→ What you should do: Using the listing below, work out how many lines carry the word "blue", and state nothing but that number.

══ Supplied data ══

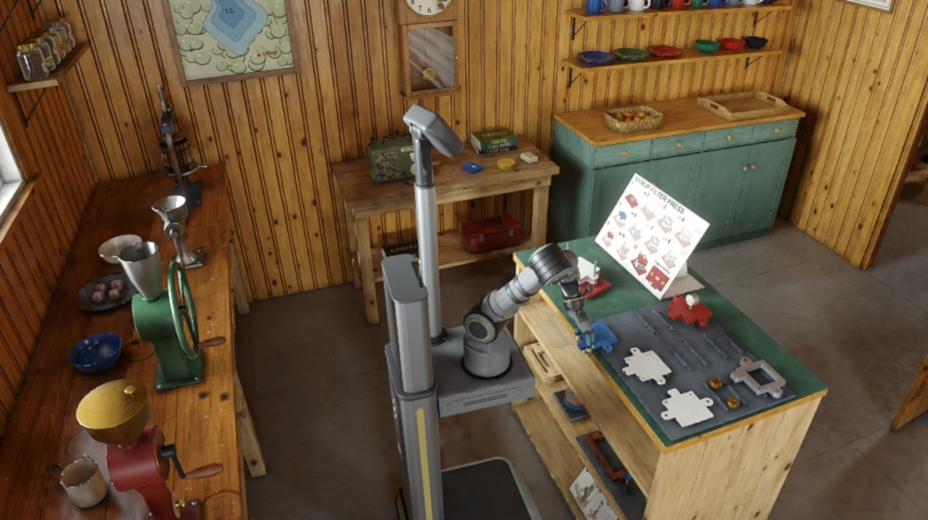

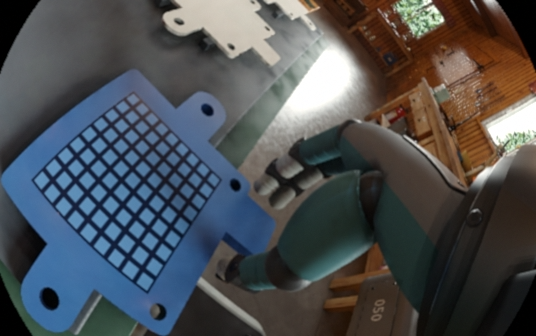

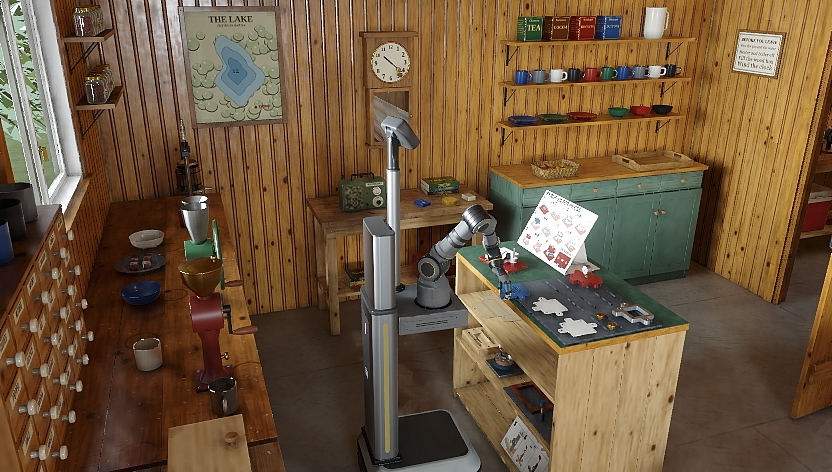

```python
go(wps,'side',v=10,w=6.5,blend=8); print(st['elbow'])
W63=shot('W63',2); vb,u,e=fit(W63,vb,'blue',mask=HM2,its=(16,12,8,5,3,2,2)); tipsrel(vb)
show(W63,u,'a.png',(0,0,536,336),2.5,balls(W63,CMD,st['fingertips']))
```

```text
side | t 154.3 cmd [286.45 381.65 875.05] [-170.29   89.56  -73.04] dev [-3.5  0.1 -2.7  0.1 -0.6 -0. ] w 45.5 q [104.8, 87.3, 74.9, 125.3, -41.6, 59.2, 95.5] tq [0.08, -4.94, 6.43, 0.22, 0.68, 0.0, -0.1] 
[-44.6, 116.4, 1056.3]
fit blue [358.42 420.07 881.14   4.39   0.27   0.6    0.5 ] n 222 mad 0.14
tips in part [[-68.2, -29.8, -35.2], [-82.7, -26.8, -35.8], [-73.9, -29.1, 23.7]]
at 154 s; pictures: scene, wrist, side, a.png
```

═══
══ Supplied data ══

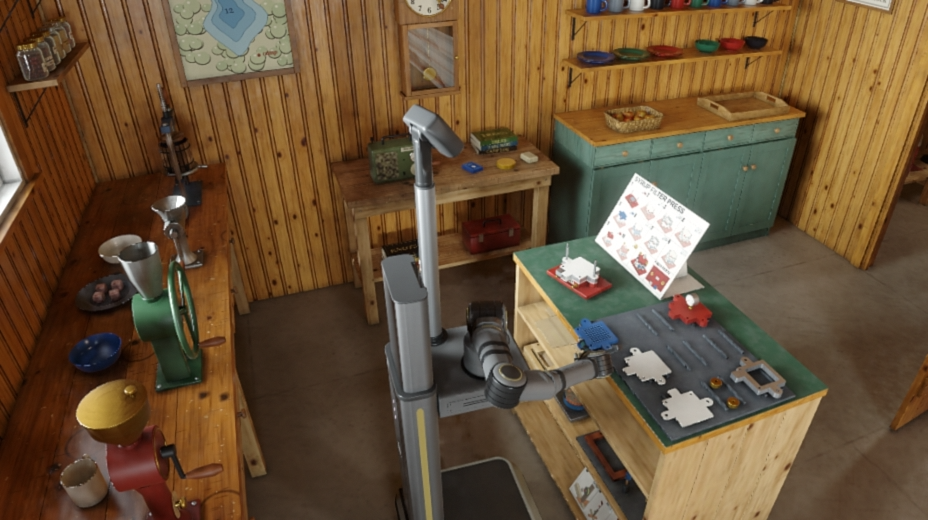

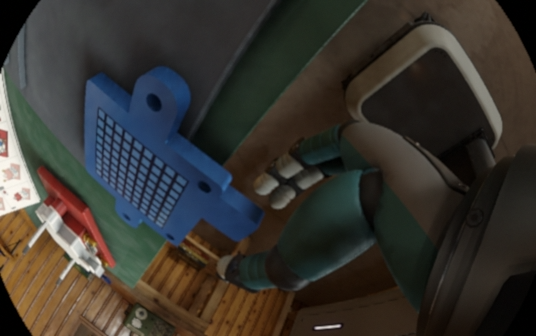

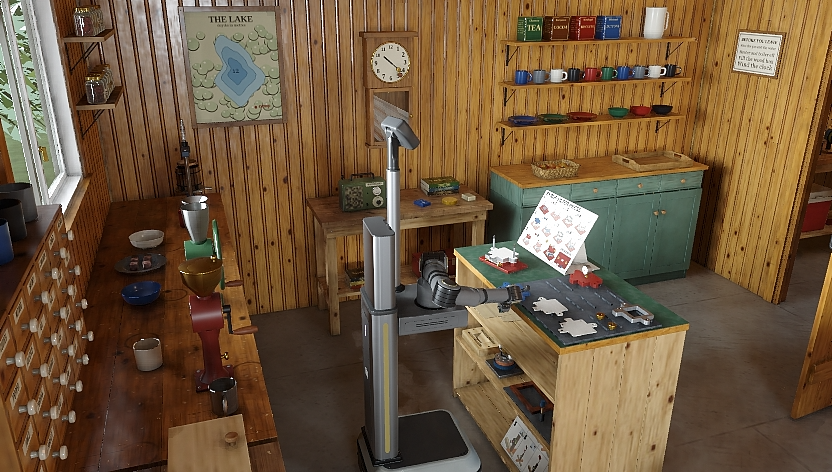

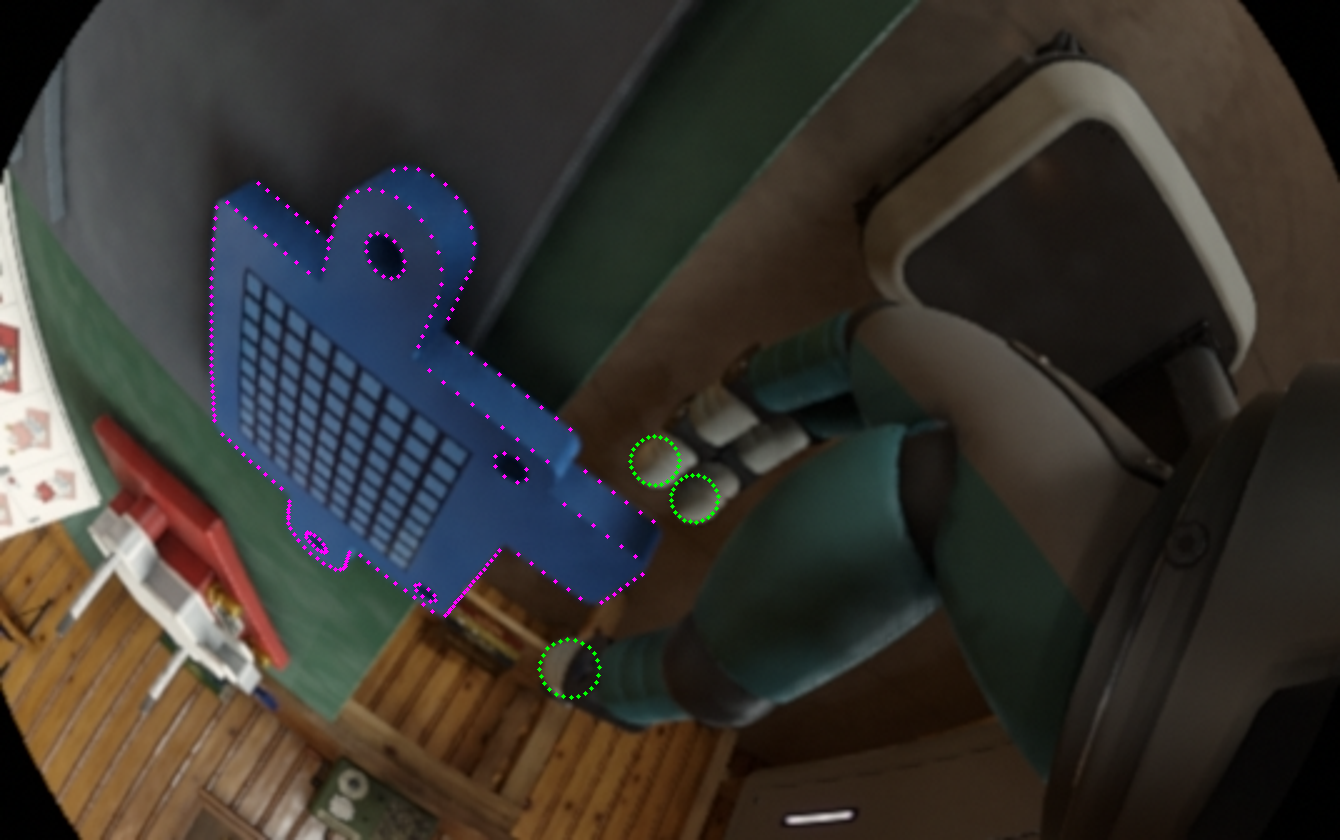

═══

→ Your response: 2